Сказывают, есть птица такая, попугай по кличке. Так вот она, если обучить, по-всячески без запинки шпарит. Хочешь — по-нашему, хочешь — по-мордовски, или по-русски, или еще там по-разному, как научишь. Мне бы такую птицу раздобыть! А? Может быть, и лошади говорящие где имеются, кто знает… Мир-то вон какой. Хоть пехтурой, хоть верхом — все равно везде не побываешь. Не знаю, как с попугаем, а с лошадью покалякать бы очень интересно. Умнейшая скотина. Дай бог каждому человеку такое соображение иметь. А помнишь, как ты ездил со мной в ночное? Махонький тогда еще был, в пастушонках таскался. Да я ведь этой породы. Эх, и жизнь наша горемычная!

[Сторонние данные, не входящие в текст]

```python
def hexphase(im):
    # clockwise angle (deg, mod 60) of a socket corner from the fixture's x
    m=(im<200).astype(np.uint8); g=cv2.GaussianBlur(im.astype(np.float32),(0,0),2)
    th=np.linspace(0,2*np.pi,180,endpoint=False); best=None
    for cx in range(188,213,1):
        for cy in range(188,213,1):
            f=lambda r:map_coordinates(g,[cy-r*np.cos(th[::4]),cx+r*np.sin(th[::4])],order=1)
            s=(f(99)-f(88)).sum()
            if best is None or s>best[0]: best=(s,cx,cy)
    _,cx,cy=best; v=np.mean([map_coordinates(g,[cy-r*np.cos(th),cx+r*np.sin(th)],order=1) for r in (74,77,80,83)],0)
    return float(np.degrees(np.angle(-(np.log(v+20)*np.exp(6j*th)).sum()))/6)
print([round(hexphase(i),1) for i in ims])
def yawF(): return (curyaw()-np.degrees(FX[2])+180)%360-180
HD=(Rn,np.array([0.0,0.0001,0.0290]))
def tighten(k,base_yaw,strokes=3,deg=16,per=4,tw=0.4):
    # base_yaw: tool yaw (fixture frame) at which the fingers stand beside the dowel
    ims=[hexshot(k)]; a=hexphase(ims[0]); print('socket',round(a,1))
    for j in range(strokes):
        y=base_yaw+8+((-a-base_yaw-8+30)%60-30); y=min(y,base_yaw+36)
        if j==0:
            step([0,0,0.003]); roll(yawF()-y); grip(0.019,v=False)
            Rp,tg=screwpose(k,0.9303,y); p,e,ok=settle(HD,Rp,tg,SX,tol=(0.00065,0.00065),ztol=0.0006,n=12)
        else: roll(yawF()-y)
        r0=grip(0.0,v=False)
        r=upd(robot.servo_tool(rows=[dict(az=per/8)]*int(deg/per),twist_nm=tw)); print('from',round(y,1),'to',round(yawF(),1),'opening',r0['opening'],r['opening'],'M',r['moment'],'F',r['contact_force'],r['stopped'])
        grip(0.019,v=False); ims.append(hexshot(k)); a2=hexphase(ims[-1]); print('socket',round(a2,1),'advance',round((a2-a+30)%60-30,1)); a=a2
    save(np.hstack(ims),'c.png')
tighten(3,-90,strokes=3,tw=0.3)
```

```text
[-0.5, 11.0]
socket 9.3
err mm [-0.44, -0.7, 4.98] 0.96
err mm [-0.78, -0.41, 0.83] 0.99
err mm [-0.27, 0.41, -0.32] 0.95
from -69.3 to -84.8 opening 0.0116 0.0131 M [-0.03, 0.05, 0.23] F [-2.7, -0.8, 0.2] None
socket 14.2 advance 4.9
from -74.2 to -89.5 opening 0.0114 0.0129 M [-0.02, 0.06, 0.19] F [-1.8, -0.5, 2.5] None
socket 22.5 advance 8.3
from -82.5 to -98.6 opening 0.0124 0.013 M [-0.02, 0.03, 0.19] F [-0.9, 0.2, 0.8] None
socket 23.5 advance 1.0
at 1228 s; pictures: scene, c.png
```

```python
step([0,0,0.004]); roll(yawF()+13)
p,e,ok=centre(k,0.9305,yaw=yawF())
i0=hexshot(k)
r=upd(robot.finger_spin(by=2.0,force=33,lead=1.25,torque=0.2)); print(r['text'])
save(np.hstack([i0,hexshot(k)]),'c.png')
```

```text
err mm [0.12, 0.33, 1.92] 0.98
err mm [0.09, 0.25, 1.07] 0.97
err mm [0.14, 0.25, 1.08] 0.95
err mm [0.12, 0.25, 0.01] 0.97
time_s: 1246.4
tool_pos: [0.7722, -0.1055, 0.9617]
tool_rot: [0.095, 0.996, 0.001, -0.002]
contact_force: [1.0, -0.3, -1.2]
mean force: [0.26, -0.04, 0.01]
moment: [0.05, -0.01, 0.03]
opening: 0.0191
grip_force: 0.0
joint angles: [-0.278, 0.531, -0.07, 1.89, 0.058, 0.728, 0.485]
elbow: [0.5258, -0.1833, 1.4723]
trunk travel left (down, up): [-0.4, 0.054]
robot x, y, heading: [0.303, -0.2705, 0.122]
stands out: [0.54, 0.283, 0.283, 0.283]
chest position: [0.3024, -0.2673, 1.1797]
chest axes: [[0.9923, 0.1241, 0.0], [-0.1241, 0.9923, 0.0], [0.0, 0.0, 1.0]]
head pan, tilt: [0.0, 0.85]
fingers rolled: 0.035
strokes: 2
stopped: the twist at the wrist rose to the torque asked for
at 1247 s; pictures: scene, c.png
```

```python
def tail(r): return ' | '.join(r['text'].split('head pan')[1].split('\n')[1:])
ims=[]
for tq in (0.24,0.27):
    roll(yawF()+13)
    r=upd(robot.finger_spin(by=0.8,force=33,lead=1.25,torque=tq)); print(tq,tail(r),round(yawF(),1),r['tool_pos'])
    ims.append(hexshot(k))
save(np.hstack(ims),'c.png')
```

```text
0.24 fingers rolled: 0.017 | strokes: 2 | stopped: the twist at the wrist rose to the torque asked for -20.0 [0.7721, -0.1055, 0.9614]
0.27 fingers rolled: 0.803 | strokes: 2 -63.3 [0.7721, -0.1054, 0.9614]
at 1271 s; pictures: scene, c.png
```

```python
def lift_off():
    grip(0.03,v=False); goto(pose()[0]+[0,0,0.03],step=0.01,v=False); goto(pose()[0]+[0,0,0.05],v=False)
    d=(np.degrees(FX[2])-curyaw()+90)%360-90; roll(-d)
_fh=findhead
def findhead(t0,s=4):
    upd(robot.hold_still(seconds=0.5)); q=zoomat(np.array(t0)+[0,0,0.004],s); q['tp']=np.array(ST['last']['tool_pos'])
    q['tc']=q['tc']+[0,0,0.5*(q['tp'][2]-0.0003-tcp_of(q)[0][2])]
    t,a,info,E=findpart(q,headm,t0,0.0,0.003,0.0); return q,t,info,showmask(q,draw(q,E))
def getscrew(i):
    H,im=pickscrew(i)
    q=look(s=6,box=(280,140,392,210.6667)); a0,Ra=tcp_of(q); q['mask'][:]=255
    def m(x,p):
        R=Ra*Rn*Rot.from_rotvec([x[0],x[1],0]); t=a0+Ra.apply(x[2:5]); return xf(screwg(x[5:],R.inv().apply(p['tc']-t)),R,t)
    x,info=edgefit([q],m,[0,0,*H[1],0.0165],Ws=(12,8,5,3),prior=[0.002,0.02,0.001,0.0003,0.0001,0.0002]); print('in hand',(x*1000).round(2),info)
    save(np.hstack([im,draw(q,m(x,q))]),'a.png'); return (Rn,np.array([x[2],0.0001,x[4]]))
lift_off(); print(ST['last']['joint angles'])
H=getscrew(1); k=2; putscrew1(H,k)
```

Тухтар подтвердил это глубоким вздохом.


Шингель развернул чапан, старательно расстелил его на траве, покряхтывая, начал усаживаться. Едва он согнул колени, как в них что-то хрустнуло, словно сучок сухой надломился.

— Эх, косточки мои, косточки, и мокли вы, и жарились, и морозились, и парились. Вот и ноете теперь, как нанятые. Садись-ка и ты вот сюда, Тухтарушка. Сегодня, слава богу, мне недолго маяться. До рассвета велели лошадей пригнать. Пар, говорят, надо пахать. А мне-то что, пускай пашут.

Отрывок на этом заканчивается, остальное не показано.